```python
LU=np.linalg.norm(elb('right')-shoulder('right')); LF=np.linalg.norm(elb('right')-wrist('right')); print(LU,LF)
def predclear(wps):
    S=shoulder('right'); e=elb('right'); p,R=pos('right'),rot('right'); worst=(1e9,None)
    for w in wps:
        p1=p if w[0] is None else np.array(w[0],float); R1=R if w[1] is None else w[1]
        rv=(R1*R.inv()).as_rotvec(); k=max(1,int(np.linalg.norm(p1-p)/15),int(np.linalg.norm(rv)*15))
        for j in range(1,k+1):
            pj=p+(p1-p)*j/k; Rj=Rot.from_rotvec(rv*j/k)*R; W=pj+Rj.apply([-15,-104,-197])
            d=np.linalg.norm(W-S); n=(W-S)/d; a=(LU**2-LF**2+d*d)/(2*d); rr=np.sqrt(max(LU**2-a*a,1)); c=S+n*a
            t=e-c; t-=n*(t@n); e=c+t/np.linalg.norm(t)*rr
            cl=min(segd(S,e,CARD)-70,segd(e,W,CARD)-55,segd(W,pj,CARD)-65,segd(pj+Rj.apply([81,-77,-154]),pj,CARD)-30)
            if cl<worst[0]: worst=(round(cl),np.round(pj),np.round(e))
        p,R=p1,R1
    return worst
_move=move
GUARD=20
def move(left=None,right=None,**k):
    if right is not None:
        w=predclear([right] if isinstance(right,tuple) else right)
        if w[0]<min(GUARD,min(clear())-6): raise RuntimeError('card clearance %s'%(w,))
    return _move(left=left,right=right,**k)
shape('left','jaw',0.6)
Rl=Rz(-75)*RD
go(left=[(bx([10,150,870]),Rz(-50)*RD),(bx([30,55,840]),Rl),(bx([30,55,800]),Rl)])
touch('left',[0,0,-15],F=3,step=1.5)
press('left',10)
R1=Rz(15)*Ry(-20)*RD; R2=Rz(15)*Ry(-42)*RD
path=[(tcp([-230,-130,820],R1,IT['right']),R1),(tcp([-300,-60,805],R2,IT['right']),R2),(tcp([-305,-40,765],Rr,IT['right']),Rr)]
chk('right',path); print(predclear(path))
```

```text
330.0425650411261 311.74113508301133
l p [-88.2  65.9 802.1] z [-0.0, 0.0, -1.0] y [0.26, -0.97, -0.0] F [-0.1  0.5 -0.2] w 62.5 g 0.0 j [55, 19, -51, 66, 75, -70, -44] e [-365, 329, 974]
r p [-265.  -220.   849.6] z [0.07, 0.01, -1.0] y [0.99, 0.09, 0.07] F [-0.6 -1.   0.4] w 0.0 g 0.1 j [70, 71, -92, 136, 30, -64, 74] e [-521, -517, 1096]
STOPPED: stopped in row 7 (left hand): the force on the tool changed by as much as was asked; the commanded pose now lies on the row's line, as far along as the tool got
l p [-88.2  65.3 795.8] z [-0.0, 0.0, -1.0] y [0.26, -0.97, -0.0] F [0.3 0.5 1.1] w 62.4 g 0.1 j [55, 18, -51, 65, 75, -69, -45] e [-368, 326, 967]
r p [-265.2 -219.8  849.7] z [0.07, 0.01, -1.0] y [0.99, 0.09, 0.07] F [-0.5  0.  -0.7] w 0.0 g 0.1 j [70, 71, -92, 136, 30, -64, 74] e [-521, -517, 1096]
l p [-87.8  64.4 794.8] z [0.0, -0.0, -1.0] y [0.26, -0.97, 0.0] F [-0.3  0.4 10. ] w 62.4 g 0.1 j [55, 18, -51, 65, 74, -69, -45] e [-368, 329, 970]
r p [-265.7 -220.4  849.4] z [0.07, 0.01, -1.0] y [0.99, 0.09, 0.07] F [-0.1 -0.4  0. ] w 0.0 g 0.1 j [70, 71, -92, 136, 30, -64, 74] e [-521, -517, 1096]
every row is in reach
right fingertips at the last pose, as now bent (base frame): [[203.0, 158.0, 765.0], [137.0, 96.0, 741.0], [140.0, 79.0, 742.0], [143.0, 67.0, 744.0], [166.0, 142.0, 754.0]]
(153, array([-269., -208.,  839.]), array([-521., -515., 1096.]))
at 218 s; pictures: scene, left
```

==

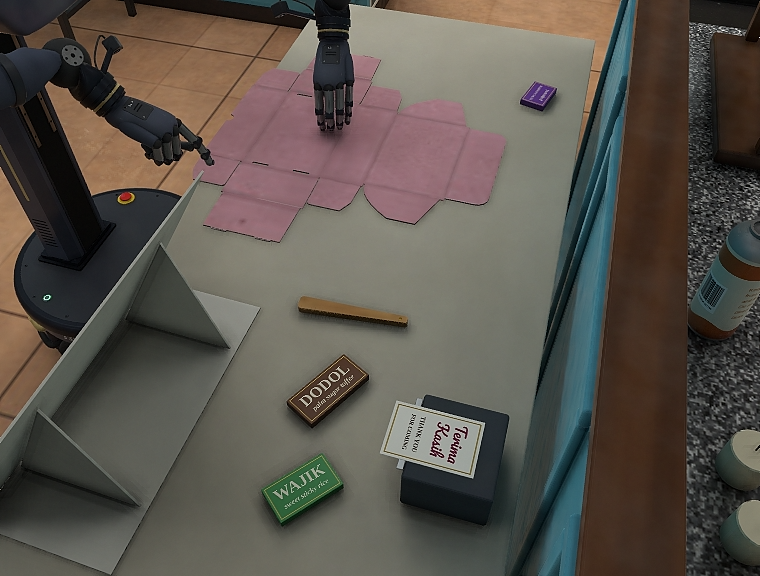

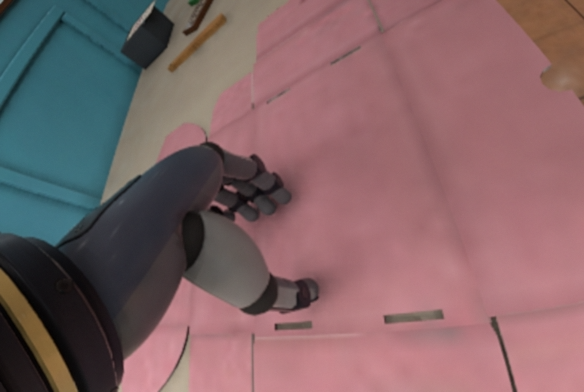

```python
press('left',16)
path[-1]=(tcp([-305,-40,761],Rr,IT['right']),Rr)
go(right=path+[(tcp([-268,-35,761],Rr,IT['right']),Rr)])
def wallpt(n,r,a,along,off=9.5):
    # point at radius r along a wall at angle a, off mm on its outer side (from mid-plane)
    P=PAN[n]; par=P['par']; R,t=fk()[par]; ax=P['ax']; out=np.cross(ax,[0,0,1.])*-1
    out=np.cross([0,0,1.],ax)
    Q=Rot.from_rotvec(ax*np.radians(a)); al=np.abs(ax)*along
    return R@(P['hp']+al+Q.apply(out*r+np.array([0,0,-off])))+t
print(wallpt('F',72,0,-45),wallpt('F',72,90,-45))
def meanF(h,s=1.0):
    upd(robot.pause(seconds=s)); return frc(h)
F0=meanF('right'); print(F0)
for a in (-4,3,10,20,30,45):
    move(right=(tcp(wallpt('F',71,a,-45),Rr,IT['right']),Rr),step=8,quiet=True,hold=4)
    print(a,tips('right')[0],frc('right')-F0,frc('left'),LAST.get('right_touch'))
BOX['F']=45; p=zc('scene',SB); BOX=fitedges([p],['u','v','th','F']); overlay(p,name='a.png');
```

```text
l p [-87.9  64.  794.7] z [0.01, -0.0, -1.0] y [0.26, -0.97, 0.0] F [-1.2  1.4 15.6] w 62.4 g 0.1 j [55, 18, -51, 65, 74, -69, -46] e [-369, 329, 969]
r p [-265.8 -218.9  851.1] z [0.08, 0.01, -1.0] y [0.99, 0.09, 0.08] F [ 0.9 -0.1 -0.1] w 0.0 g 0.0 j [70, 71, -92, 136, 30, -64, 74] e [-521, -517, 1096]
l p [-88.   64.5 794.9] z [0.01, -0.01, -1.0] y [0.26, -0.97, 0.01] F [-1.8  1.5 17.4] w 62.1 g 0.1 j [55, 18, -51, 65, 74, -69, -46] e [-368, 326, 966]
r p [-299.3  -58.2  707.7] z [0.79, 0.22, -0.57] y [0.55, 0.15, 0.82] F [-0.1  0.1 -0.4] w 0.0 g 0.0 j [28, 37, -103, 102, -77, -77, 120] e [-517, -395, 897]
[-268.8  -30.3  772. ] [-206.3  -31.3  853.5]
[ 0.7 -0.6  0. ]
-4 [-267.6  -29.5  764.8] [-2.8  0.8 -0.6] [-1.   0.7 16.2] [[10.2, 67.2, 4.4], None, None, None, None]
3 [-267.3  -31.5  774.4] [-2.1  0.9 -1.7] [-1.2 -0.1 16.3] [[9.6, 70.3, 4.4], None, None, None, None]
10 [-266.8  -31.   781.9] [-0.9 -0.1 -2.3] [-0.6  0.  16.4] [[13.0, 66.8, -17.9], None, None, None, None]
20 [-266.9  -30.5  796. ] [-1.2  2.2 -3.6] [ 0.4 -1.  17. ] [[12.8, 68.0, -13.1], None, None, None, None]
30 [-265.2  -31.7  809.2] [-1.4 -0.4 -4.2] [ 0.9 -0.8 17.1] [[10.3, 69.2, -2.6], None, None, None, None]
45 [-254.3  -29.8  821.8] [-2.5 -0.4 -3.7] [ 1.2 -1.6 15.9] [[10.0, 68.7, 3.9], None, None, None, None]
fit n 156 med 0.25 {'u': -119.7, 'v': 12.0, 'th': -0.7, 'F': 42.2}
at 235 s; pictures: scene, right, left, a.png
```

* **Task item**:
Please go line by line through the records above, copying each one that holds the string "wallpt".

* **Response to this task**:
def wallpt(n,r,a,along,off=9.5):
print(wallpt('F',72,0,-45),wallpt('F',72,90,-45))
    move(right=(tcp(wallpt('F',71,a,-45),Rr,IT['right']),Rr),step=8,quiet=True,hold=4)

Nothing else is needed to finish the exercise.